Die hervorragenden Leistungen der Redakteure der Markranstädter Nachtschichten sind doch schon einer Ehrenbürgerschaft wert. Es stellt sich nur die Frage, ob ihr mit Paul von Hindenburg auf einer Bank sitzen wollt oder soll er erst daraus entlassen werden. Wenn ja, strengt euch an, umso schneller sitzt ihr drauf.
Wie kommen Sie darauf, dass uns eine solche Ehre zuteil werden könnte? Bomben und Auszeichnungen treffen immer die Falschen.

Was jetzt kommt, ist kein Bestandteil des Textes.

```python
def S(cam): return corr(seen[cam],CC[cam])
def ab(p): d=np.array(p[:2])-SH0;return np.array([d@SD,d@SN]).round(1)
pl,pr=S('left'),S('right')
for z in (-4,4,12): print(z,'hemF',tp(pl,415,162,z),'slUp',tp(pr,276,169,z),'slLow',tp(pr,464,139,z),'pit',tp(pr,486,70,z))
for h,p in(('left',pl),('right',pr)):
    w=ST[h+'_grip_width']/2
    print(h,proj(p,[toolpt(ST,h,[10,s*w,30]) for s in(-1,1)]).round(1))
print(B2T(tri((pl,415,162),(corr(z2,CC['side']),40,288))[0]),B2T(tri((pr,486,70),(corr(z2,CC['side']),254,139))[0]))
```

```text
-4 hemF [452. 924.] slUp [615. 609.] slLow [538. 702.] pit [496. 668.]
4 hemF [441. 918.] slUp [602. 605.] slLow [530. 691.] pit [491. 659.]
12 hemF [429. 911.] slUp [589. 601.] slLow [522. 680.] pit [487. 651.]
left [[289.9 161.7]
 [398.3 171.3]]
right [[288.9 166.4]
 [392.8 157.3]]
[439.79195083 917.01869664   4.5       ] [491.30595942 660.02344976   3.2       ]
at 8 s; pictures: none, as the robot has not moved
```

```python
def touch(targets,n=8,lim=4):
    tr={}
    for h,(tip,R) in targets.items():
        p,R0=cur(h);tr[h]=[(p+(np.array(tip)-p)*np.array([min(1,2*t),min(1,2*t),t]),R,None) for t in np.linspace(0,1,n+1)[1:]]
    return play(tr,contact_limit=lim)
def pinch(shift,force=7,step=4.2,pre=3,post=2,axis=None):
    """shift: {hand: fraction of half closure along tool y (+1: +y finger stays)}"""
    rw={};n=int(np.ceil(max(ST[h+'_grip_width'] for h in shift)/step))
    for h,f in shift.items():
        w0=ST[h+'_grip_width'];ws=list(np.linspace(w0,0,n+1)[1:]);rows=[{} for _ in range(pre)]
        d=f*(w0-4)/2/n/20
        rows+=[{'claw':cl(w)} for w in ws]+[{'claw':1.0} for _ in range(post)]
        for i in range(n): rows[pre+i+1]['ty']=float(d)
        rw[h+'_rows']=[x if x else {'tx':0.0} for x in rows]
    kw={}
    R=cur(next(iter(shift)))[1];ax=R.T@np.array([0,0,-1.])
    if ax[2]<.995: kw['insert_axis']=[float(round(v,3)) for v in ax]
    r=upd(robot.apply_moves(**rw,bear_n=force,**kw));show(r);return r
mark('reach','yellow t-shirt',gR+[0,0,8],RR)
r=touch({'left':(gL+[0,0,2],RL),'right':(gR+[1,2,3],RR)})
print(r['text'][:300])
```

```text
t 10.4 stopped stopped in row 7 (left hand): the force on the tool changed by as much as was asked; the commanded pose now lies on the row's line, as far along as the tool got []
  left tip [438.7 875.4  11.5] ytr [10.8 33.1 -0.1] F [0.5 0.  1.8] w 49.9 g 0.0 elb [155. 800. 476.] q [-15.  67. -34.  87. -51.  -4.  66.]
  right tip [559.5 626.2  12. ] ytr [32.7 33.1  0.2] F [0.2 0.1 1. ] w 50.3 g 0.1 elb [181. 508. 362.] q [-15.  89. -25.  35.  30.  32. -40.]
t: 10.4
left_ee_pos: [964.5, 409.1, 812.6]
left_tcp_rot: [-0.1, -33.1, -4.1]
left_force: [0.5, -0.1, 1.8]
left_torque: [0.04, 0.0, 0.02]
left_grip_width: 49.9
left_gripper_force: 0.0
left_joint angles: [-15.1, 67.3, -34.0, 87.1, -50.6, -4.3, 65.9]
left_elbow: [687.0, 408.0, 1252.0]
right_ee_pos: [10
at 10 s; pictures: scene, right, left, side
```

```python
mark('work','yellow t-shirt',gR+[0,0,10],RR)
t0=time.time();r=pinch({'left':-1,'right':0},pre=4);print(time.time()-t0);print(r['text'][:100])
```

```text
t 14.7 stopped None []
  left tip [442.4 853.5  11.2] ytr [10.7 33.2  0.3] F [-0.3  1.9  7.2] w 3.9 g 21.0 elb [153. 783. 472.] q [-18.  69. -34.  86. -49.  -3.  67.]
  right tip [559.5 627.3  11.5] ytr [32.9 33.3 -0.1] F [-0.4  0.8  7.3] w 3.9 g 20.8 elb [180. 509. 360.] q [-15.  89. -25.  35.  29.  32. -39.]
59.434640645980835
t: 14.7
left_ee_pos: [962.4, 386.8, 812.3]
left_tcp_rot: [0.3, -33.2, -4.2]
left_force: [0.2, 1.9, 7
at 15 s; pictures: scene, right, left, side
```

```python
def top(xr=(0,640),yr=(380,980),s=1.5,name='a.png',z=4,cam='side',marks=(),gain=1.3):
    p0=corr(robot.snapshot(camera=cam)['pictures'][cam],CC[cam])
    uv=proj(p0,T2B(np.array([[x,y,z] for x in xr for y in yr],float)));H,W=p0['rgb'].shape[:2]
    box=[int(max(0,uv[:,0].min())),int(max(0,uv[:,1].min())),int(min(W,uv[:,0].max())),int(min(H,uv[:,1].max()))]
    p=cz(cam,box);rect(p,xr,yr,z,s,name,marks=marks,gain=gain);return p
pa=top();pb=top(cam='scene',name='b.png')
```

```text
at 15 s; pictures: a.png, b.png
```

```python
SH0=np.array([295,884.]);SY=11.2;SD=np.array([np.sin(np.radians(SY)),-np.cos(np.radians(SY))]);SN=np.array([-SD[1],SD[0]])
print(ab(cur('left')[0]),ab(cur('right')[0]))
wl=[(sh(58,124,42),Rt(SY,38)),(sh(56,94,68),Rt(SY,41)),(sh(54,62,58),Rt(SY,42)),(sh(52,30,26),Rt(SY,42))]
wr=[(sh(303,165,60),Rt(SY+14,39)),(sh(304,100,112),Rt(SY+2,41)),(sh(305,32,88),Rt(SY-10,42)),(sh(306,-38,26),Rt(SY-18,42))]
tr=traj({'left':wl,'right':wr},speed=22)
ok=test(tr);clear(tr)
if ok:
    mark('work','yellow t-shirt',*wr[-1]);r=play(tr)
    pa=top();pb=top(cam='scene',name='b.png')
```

Ich gebe es zu: Damit habt Ihr heute auch mich ertappt. Ich hatte zwar die erwähnten 8 Artikel gelesen (können auch nur 6 gewesen sein), hatte aber immer gedacht, dass sich schon jemand finden würde, der hier mal aktiv wird. Zur Wahrheit gehört aber auch, dass Ehrenbürger ihre Ehrenbürgerschaft mit ihrem Tod automatisch verlieren, Einen Hindenburg (und idealwerweise auch Otto von Bismarck) von der Liste zu streichen, wäre sicher richtig, fällt aber auch ganz klar unter die Kategorie „Zeichen setzen“. Mehr nicht. Von daher verlasse ich mich auch weiterhin auf die kunterbunten Zeichensetzer.
Also der Bismarck hat ja in Markranstädt seine Berechtigung. Immerhin werden auf dem Marktplatz jeden Freitag seine Heringe verkauft.